Precisamente la misión
del médico es servir de intermediario entre el enfermo y la realidad objetiva y
tratar de restablecer –si se logra la curación– su conexión plena con el medio
exterior, la armonía y la unidad consigo mismo y con lo que lo rodea.
Para alcanzar los
mejores resultados se deben dar las siguientes condiciones: que el paciente sea
lo más sincero y auténtico posible con
el médico (conocimiento de su medio interior mediante la auto-observación) y
por parte del médico que sepa interpretarlo en su justa medida, poseer los conocimientos
necesarios de su ciencia (medio exterior) y poder aplicarlos para tratar de
lograr la curación o una mejor calidad de vida.
Luego de este enfoque de
la relación médico-enfermo ¿podemos precisar un poco más qué es lo que está
fallando en esta ecuación?
Por un lado, el paciente
ha perdido la confianza en el médico. Por el otro, el profesional se siente
menoscabado en su función de mediador exclusivo del paciente.
El enfermo desconfía del médico por considerarlo parte de un sistema que sólo busca beneficios económicos a costa de su necesidad de salud.
El médico se encuentra
tironeado entre las crecientes exigencias de los pacientes –juicios de mala praxis- y las de las
administradoras de salud, lo cual lo lleva al desgaste psicofísico
(“burn-out”).
El enfermo se queja de
que el profesional es incapaz de interpretar cabalmente las sensaciones
–síntomas– provocadas por la enfermedad,
porque no se toma el tiempo de escucharlo. Mientras los medios lo bombardean de
información –muchas veces no verificada– que éste usa como una forma de
presionar al médico.
Por otro lado, el médico
no puede aplicar taxativamente lo que aprendió en la Facultad, pues le insume
un tiempo excesivo confeccionar una historia clínica completa. Entonces debe
seleccionar lo que considera importante y dejar de lado los detalles, en los
que muchas veces se encuentra la clave del diagnóstico. Para completar su
limitada actuación solicita estudios que brindan información innecesaria o
superpuesta e interconsultas con numerosos especialistas.
Además, el médico
tampoco puede ejercer la función ética de docencia y cumplir con el deber de
advertirle al paciente sobre los riesgos del consumo de lo que es superfluo o
perjudicial, en desmedro de lo que sí es necesario.

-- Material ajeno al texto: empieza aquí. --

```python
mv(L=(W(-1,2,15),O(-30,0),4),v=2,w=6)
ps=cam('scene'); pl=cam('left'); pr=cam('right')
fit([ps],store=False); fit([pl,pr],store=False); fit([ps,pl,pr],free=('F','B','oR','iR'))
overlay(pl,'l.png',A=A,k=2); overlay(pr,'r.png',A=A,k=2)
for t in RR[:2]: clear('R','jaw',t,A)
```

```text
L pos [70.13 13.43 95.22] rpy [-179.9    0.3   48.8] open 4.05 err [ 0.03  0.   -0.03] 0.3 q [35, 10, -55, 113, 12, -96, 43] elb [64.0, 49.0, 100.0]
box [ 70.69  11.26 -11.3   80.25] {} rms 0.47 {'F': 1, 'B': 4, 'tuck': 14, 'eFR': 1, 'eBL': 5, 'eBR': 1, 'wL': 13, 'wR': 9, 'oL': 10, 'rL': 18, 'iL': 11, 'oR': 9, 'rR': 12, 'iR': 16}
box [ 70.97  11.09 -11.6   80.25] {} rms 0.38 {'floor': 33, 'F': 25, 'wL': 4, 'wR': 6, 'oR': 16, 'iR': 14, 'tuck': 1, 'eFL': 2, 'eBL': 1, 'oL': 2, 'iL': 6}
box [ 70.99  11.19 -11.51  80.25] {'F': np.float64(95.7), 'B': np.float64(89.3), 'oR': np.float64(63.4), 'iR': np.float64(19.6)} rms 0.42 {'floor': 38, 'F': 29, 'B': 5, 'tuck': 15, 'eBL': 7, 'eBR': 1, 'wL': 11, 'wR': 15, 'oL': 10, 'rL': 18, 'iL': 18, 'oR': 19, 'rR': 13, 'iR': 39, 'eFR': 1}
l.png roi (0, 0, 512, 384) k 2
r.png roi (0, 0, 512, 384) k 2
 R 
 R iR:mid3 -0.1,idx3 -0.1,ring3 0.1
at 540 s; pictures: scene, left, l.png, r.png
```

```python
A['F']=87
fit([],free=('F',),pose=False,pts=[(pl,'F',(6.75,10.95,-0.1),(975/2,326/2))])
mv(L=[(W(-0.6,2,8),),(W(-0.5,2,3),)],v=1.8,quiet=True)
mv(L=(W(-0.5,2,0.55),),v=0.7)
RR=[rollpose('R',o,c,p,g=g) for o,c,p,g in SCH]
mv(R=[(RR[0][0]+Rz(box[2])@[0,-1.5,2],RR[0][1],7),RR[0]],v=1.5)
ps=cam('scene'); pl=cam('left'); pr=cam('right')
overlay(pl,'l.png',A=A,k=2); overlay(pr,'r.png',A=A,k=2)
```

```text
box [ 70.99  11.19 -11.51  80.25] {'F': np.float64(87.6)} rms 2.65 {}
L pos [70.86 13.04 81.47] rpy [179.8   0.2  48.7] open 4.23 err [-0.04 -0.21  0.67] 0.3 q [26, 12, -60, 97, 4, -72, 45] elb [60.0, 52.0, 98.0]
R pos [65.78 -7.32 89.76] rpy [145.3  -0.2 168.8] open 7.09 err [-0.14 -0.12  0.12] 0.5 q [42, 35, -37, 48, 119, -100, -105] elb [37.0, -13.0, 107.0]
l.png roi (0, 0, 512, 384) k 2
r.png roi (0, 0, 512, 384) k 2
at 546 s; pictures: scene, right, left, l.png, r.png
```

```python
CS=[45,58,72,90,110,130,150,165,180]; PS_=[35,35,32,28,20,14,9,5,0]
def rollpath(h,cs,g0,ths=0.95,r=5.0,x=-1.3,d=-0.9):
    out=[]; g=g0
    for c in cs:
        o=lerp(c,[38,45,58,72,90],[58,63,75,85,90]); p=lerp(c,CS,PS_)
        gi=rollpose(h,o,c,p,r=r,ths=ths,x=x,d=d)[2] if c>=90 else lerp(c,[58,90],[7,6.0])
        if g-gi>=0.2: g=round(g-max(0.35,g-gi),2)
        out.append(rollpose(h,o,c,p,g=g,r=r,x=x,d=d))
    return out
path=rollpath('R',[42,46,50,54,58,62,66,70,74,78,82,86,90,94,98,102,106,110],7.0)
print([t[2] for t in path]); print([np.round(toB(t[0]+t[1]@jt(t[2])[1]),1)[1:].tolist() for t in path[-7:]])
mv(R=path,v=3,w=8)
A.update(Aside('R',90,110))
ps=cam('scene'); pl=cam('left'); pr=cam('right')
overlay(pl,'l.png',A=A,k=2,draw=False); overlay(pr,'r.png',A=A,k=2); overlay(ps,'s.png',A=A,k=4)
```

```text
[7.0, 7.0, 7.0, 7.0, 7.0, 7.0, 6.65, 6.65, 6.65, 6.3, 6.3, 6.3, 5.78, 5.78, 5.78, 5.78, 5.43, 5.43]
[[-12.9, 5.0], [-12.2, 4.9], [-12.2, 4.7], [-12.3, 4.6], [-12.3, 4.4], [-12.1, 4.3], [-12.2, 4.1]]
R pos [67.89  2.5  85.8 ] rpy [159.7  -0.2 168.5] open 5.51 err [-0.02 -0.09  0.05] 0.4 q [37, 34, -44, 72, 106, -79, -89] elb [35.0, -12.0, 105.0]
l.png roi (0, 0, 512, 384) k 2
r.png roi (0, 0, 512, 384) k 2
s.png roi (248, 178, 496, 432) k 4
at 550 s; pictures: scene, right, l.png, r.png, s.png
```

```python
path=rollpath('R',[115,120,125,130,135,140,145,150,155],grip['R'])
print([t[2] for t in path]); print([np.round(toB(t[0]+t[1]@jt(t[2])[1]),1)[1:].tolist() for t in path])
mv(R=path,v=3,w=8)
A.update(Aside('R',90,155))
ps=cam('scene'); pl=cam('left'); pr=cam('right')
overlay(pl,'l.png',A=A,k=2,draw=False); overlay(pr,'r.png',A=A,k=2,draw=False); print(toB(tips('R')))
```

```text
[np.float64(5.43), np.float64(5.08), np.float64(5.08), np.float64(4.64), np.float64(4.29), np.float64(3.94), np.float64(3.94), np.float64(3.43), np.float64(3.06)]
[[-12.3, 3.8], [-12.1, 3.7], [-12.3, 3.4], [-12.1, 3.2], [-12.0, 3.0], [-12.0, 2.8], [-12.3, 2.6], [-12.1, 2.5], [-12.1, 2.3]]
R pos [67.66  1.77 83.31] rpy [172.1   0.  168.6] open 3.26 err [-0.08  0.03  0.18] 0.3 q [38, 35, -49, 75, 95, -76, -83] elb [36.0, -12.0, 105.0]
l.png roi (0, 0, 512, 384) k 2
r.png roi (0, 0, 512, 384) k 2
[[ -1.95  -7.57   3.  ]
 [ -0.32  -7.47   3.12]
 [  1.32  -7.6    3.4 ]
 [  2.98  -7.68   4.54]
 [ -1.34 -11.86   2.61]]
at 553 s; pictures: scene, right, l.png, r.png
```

La solución no se encuentra, por ahora,
al alcance de la mano y depende de un cambio que no se vislumbra en un futuro
cercano.
El binomio “cuasi-diádico”
original, padece a su vez una enfermedad que para su curación necesitaría
contar con un mediador confiable, que los supiera interpretar y emprender –para
ambos– la búsqueda del tiempo perdido.
Federico Alapont Gilabert
- Médico Cardiólogo y Legista U.B.A.